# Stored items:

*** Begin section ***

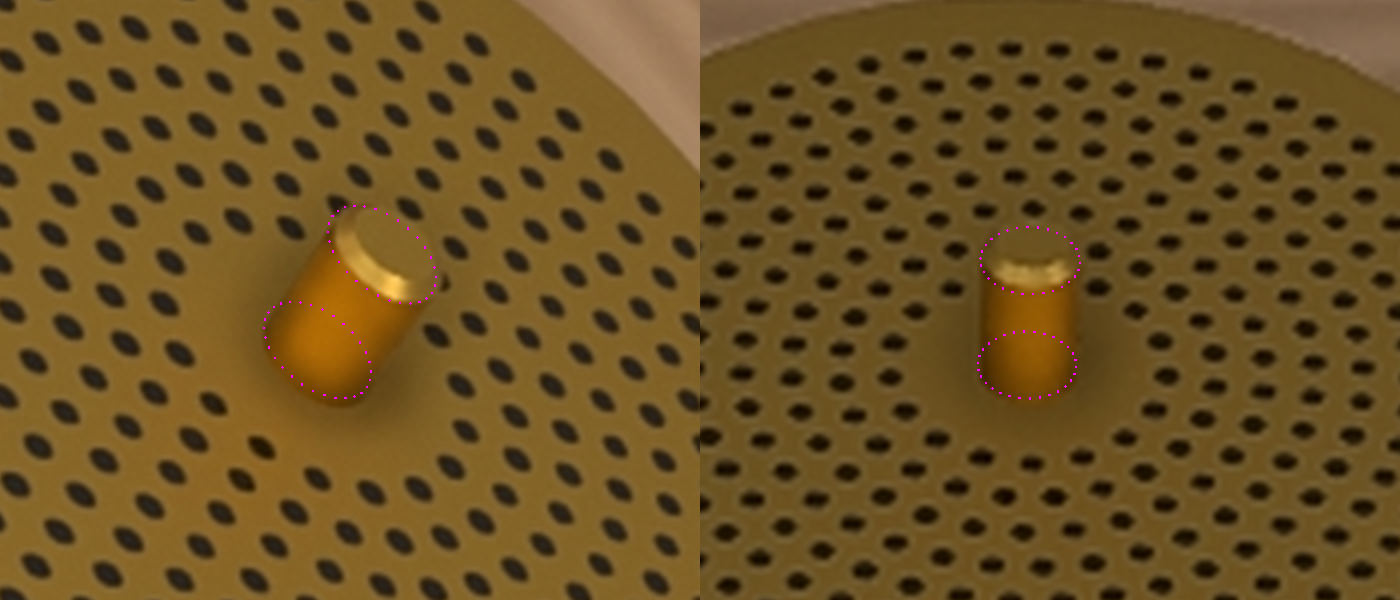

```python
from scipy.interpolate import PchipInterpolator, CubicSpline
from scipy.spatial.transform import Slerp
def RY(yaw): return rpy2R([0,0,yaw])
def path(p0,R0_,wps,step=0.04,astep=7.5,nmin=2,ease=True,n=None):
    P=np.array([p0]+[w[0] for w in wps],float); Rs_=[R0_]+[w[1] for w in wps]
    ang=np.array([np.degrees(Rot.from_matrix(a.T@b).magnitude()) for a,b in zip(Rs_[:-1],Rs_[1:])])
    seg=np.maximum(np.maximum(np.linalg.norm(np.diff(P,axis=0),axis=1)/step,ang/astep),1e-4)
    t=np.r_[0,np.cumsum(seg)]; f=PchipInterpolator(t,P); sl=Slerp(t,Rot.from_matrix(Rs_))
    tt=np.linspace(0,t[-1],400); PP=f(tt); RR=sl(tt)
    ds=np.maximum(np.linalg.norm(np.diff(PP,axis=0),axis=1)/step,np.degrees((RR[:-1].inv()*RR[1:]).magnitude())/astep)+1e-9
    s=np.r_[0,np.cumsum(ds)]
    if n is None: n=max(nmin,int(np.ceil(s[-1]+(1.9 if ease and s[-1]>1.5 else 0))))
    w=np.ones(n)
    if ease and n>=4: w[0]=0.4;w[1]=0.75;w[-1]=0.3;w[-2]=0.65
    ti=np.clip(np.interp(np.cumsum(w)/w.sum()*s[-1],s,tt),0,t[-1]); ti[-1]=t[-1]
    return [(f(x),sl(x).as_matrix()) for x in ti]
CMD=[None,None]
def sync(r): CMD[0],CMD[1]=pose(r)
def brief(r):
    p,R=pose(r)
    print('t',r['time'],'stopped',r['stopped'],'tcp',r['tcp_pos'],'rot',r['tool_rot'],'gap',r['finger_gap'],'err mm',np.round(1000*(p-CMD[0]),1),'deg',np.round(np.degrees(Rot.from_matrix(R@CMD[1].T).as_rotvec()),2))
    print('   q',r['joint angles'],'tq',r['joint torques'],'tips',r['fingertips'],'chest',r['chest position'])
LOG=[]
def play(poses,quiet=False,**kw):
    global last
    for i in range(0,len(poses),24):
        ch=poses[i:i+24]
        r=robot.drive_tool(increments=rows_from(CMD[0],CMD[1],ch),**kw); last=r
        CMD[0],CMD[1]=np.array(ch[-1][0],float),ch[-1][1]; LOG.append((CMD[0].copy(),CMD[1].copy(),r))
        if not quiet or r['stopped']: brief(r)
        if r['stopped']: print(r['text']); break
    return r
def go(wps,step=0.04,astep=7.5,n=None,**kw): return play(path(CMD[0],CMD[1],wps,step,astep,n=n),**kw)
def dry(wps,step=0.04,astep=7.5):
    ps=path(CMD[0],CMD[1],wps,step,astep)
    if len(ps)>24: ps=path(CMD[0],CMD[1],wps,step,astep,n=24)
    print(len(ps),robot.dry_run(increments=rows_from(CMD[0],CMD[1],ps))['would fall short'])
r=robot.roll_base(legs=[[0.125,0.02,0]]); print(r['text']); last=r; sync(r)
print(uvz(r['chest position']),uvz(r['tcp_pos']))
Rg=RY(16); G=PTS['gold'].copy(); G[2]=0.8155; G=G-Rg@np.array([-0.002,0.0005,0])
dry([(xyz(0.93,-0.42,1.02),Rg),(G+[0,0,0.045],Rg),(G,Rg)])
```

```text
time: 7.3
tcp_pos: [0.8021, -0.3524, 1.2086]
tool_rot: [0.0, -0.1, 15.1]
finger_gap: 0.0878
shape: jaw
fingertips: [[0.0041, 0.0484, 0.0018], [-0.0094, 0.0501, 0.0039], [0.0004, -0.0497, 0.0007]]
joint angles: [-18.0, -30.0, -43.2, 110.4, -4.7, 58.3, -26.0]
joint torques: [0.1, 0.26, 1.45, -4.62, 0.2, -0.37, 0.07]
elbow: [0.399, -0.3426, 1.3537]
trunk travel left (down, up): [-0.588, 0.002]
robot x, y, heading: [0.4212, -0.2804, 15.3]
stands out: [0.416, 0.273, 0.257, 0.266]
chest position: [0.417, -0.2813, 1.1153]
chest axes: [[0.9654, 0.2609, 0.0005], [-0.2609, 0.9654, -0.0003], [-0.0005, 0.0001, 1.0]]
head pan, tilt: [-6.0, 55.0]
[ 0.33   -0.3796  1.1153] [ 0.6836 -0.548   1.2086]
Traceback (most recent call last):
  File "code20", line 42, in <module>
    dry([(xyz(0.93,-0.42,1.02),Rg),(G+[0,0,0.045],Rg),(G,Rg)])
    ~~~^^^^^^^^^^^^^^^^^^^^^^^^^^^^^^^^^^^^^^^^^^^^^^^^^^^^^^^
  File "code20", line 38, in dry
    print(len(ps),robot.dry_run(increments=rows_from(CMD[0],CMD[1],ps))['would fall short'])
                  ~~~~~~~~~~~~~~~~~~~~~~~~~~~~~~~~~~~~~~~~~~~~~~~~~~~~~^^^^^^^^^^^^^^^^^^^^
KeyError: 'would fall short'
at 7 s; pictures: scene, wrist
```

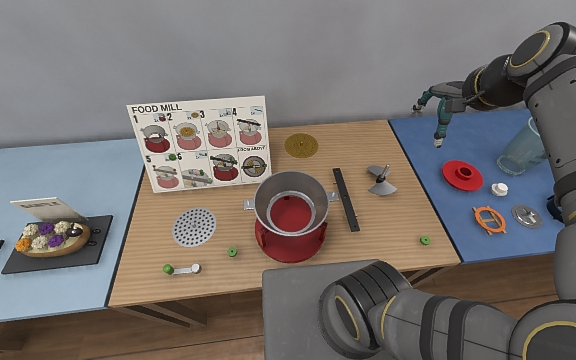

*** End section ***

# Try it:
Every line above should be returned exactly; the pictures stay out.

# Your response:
```python
from scipy.interpolate import PchipInterpolator, CubicSpline
from scipy.spatial.transform import Slerp
def RY(yaw): return rpy2R([0,0,yaw])
def path(p0,R0_,wps,step=0.04,astep=7.5,nmin=2,ease=True,n=None):
    P=np.array([p0]+[w[0] for w in wps],float); Rs_=[R0_]+[w[1] for w in wps]
    ang=np.array([np.degrees(Rot.from_matrix(a.T@b).magnitude()) for a,b in zip(Rs_[:-1],Rs_[1:])])
    seg=np.maximum(np.maximum(np.linalg.norm(np.diff(P,axis=0),axis=1)/step,ang/astep),1e-4)
    t=np.r_[0,np.cumsum(seg)]; f=PchipInterpolator(t,P); sl=Slerp(t,Rot.from_matrix(Rs_))
    tt=np.linspace(0,t[-1],400); PP=f(tt); RR=sl(tt)
    ds=np.maximum(np.linalg.norm(np.diff(PP,axis=0),axis=1)/step,np.degrees((RR[:-1].inv()*RR[1:]).magnitude())/astep)+1e-9
    s=np.r_[0,np.cumsum(ds)]
    if n is None: n=max(nmin,int(np.ceil(s[-1]+(1.9 if ease and s[-1]>1.5 else 0))))
    w=np.ones(n)
    if ease and n>=4: w[0]=0.4;w[1]=0.75;w[-1]=0.3;w[-2]=0.65
    ti=np.clip(np.interp(np.cumsum(w)/w.sum()*s[-1],s,tt),0,t[-1]); ti[-1]=t[-1]
    return [(f(x),sl(x).as_matrix()) for x in ti]
CMD=[None,None]
def sync(r): CMD[0],CMD[1]=pose(r)
def brief(r):
    p,R=pose(r)
    print('t',r['time'],'stopped',r['stopped'],'tcp',r['tcp_pos'],'rot',r['tool_rot'],'gap',r['finger_gap'],'err mm',np.round(1000*(p-CMD[0]),1),'deg',np.round(np.degrees(Rot.from_matrix(R@CMD[1].T).as_rotvec()),2))
    print('   q',r['joint angles'],'tq',r['joint torques'],'tips',r['fingertips'],'chest',r['chest position'])
LOG=[]
def play(poses,quiet=False,**kw):
    global last
    for i in range(0,len(poses),24):
        ch=poses[i:i+24]
        r=robot.drive_tool(increments=rows_from(CMD[0],CMD[1],ch),**kw); last=r
        CMD[0],CMD[1]=np.array(ch[-1][0],float),ch[-1][1]; LOG.append((CMD[0].copy(),CMD[1].copy(),r))
        if not quiet or r['stopped']: brief(r)
        if r['stopped']: print(r['text']); break
    return r
def go(wps,step=0.04,astep=7.5,n=None,**kw): return play(path(CMD[0],CMD[1],wps,step,astep,n=n),**kw)
def dry(wps,step=0.04,astep=7.5):
    ps=path(CMD[0],CMD[1],wps,step,astep)
    if len(ps)>24: ps=path(CMD[0],CMD[1],wps,step,astep,n=24)
    print(len(ps),robot.dry_run(increments=rows_from(CMD[0],CMD[1],ps))['would fall short'])
r=robot.roll_base(legs=[[0.125,0.02,0]]); print(r['text']); last=r; sync(r)
print(uvz(r['chest position']),uvz(r['tcp_pos']))
Rg=RY(16); G=PTS['gold'].copy(); G[2]=0.8155; G=G-Rg@np.array([-0.002,0.0005,0])
dry([(xyz(0.93,-0.42,1.02),Rg),(G+[0,0,0.045],Rg),(G,Rg)])
```

```text
time: 7.3
tcp_pos: [0.8021, -0.3524, 1.2086]
tool_rot: [0.0, -0.1, 15.1]
finger_gap: 0.0878
shape: jaw
fingertips: [[0.0041, 0.0484, 0.0018], [-0.0094, 0.0501, 0.0039], [0.0004, -0.0497, 0.0007]]
joint angles: [-18.0, -30.0, -43.2, 110.4, -4.7, 58.3, -26.0]
joint torques: [0.1, 0.26, 1.45, -4.62, 0.2, -0.37, 0.07]
elbow: [0.399, -0.3426, 1.3537]
trunk travel left (down, up): [-0.588, 0.002]
robot x, y, heading: [0.4212, -0.2804, 15.3]
stands out: [0.416, 0.273, 0.257, 0.266]
chest position: [0.417, -0.2813, 1.1153]
chest axes: [[0.9654, 0.2609, 0.0005], [-0.2609, 0.9654, -0.0003], [-0.0005, 0.0001, 1.0]]
head pan, tilt: [-6.0, 55.0]
[ 0.33   -0.3796  1.1153] [ 0.6836 -0.548   1.2086]
Traceback (most recent call last):
  File "code20", line 42, in <module>
    dry([(xyz(0.93,-0.42,1.02),Rg),(G+[0,0,0.045],Rg),(G,Rg)])
    ~~~^^^^^^^^^^^^^^^^^^^^^^^^^^^^^^^^^^^^^^^^^^^^^^^^^^^^^^^
  File "code20", line 38, in dry
    print(len(ps),robot.dry_run(increments=rows_from(CMD[0],CMD[1],ps))['would fall short'])
                  ~~~~~~~~~~~~~~~~~~~~~~~~~~~~~~~~~~~~~~~~~~~~~~~~~~~~~^^^^^^^^^^^^^^^^^^^^
KeyError: 'would fall short'
at 7 s; pictures: scene, wrist
```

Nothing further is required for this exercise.